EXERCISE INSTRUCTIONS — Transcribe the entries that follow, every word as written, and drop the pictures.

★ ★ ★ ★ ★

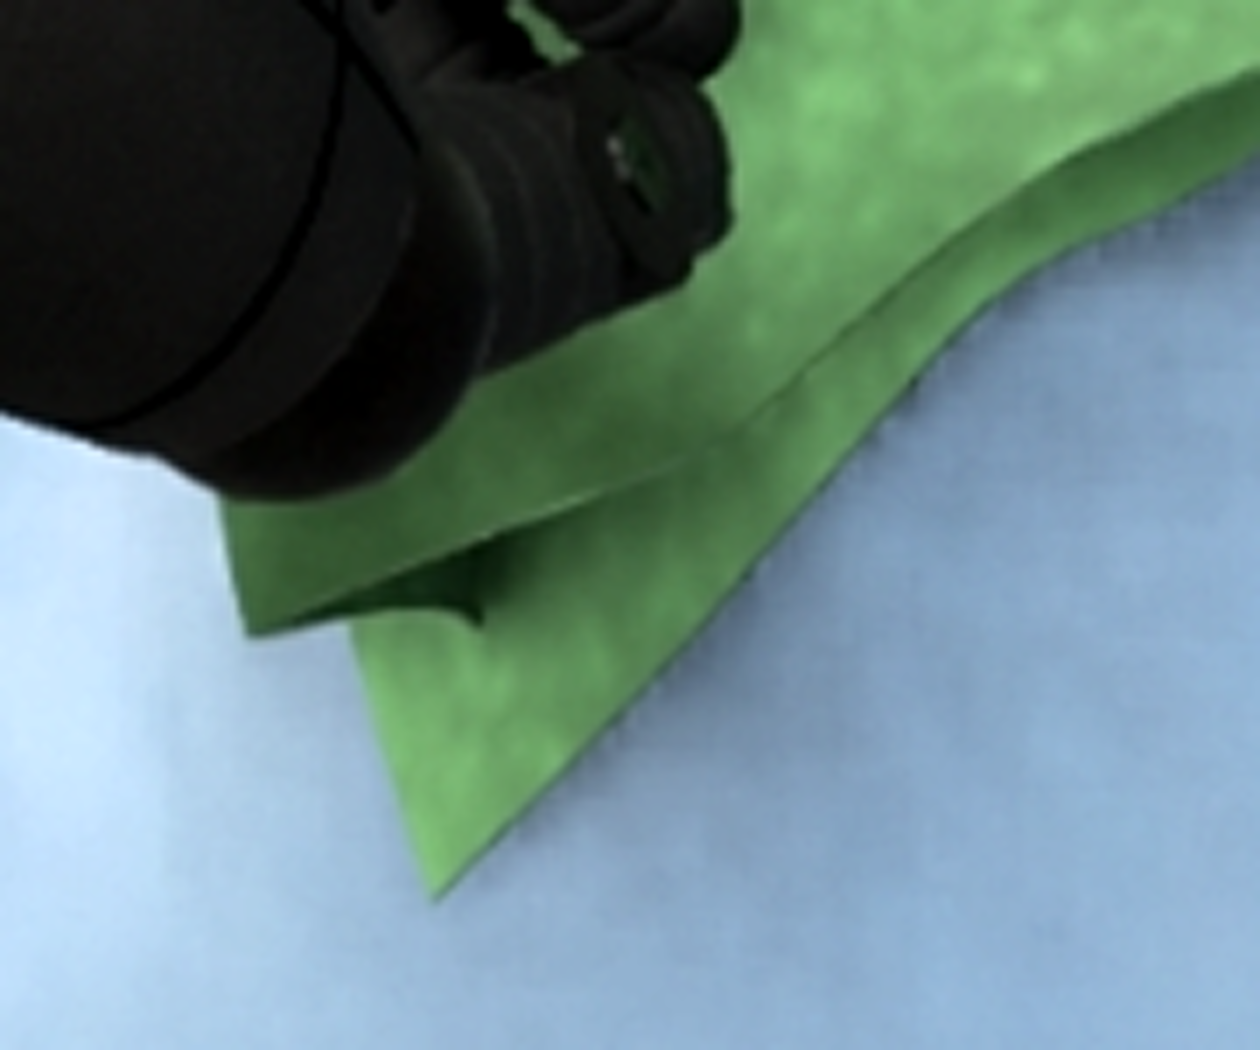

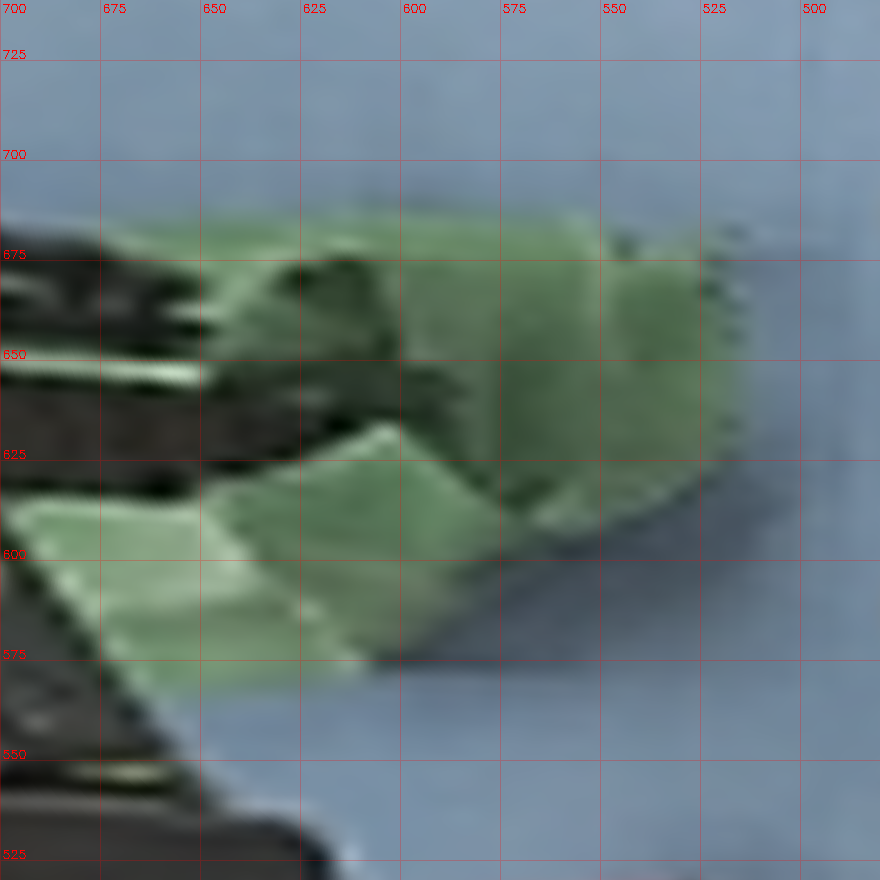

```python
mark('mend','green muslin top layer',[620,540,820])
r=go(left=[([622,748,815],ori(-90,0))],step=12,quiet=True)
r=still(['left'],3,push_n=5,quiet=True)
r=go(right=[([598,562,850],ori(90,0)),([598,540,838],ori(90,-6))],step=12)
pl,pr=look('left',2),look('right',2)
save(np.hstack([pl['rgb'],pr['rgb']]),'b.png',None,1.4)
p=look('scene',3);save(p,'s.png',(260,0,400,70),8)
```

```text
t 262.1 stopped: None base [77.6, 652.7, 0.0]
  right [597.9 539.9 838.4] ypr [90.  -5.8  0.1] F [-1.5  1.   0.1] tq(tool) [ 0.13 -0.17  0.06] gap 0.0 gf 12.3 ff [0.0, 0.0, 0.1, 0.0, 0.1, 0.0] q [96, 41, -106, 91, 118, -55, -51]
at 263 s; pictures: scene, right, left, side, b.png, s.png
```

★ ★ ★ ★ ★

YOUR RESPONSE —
```python
mark('mend','green muslin top layer',[620,540,820])
r=go(left=[([622,748,815],ori(-90,0))],step=12,quiet=True)
r=still(['left'],3,push_n=5,quiet=True)
r=go(right=[([598,562,850],ori(90,0)),([598,540,838],ori(90,-6))],step=12)
pl,pr=look('left',2),look('right',2)
save(np.hstack([pl['rgb'],pr['rgb']]),'b.png',None,1.4)
p=look('scene',3);save(p,'s.png',(260,0,400,70),8)
```

```text
t 262.1 stopped: None base [77.6, 652.7, 0.0]
  right [597.9 539.9 838.4] ypr [90.  -5.8  0.1] F [-1.5  1.   0.1] tq(tool) [ 0.13 -0.17  0.06] gap 0.0 gf 12.3 ff [0.0, 0.0, 0.1, 0.0, 0.1, 0.0] q [96, 41, -106, 91, 118, -55, -51]
at 263 s; pictures: scene, right, left, side, b.png, s.png
```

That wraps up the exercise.